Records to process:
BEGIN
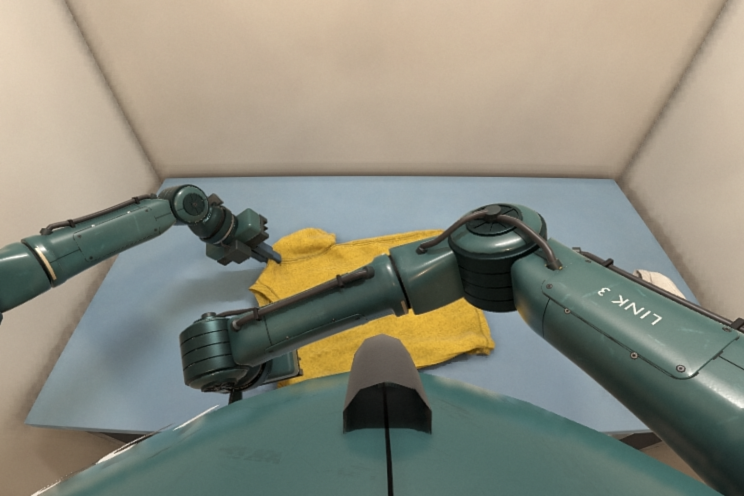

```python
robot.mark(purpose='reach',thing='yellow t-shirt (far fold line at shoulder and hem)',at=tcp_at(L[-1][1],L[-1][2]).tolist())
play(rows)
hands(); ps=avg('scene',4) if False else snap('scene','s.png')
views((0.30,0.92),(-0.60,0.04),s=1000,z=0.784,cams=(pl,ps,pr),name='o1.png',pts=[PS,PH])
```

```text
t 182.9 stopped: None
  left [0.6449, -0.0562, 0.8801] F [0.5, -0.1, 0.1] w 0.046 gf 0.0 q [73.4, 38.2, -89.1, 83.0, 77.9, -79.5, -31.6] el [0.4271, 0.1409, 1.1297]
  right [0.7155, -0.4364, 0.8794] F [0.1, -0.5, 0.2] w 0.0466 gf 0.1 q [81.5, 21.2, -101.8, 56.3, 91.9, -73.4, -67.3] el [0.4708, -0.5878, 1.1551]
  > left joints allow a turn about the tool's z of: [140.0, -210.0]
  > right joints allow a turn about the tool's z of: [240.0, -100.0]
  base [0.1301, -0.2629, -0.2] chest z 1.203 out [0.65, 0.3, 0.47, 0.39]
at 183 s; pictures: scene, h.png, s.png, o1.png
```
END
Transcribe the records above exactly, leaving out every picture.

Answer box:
```python
robot.mark(purpose='reach',thing='yellow t-shirt (far fold line at shoulder and hem)',at=tcp_at(L[-1][1],L[-1][2]).tolist())
play(rows)
hands(); ps=avg('scene',4) if False else snap('scene','s.png')
views((0.30,0.92),(-0.60,0.04),s=1000,z=0.784,cams=(pl,ps,pr),name='o1.png',pts=[PS,PH])
```

```text
t 182.9 stopped: None
  left [0.6449, -0.0562, 0.8801] F [0.5, -0.1, 0.1] w 0.046 gf 0.0 q [73.4, 38.2, -89.1, 83.0, 77.9, -79.5, -31.6] el [0.4271, 0.1409, 1.1297]
  right [0.7155, -0.4364, 0.8794] F [0.1, -0.5, 0.2] w 0.0466 gf 0.1 q [81.5, 21.2, -101.8, 56.3, 91.9, -73.4, -67.3] el [0.4708, -0.5878, 1.1551]
  > left joints allow a turn about the tool's z of: [140.0, -210.0]
  > right joints allow a turn about the tool's z of: [240.0, -100.0]
  base [0.1301, -0.2629, -0.2] chest z 1.203 out [0.65, 0.3, 0.47, 0.39]
at 183 s; pictures: scene, h.png, s.png, o1.png
```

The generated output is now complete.